Monday, August 13, 2012

Dripping Hot

I was enjoying a lovely hot, steamy shower when I heard an unusual noise, like a tick and a phew. Strange, I thought. Looking through the hard water-stained shower door, I blinked to see an orange flicker across the room.

Was it? It couldn’t be! But, what if …? Aaack. I’m naked as a jay bird and dripping wet. What if I get electrocuted? What if I slip and can’t get up? Will my husband be the one to find me, or …? Shudder. Forbid the thought. One of my teenage sons?!?

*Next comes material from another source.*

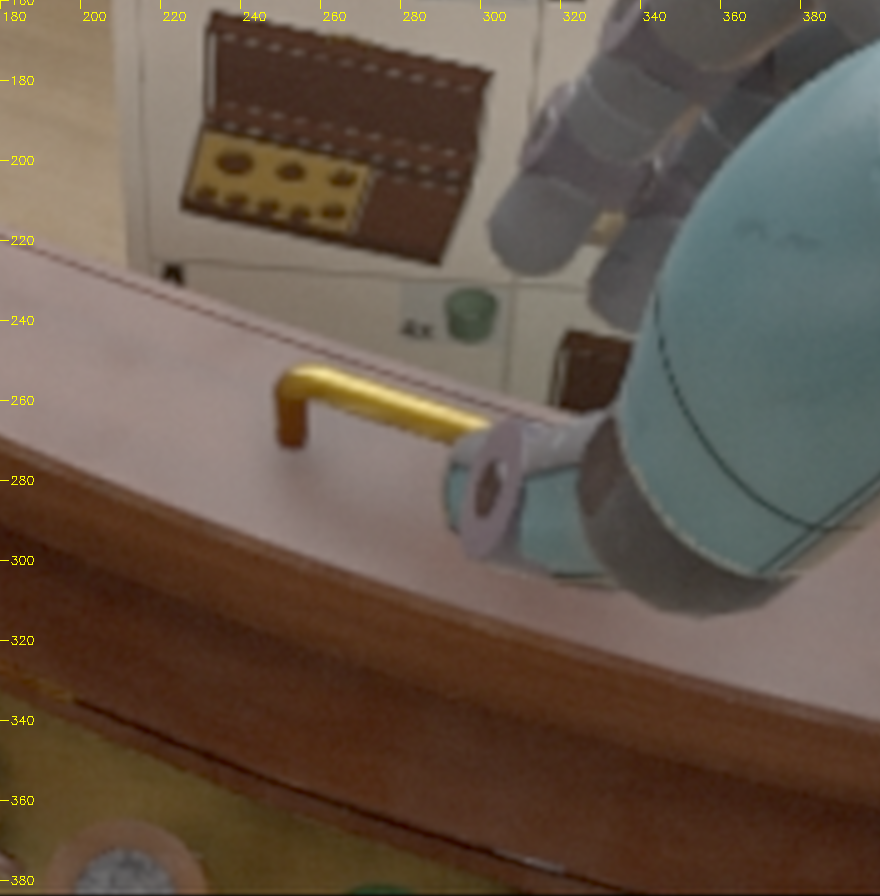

The orange flicker grows. No time to think, I open the shower door a crack to confirm the worst: the plug connected to the electric heater burns brightly, flame licking the wall, night light, and medicine cabinet above.

Hoping for some kind of cosmic immunity, I jump out of the warm drizzle, pluck my way to the offending blaze, grab the insulated cord from a foot-long distance away, and jerk it promptly. Outlet and prongs still burn happily.

Two hard long breaths quiet the dance on the wall, while one long wind kills the remaining burning rubber on the plug, and I drop it to a vinyl floor to cool. Confirmed, it’s dead enough.

Satisfied, I resume my shower, punctuated by the odor of burnt rubber, plastic and smoke-mingled steam. Strange, the things a mother will do to protect her only solitude!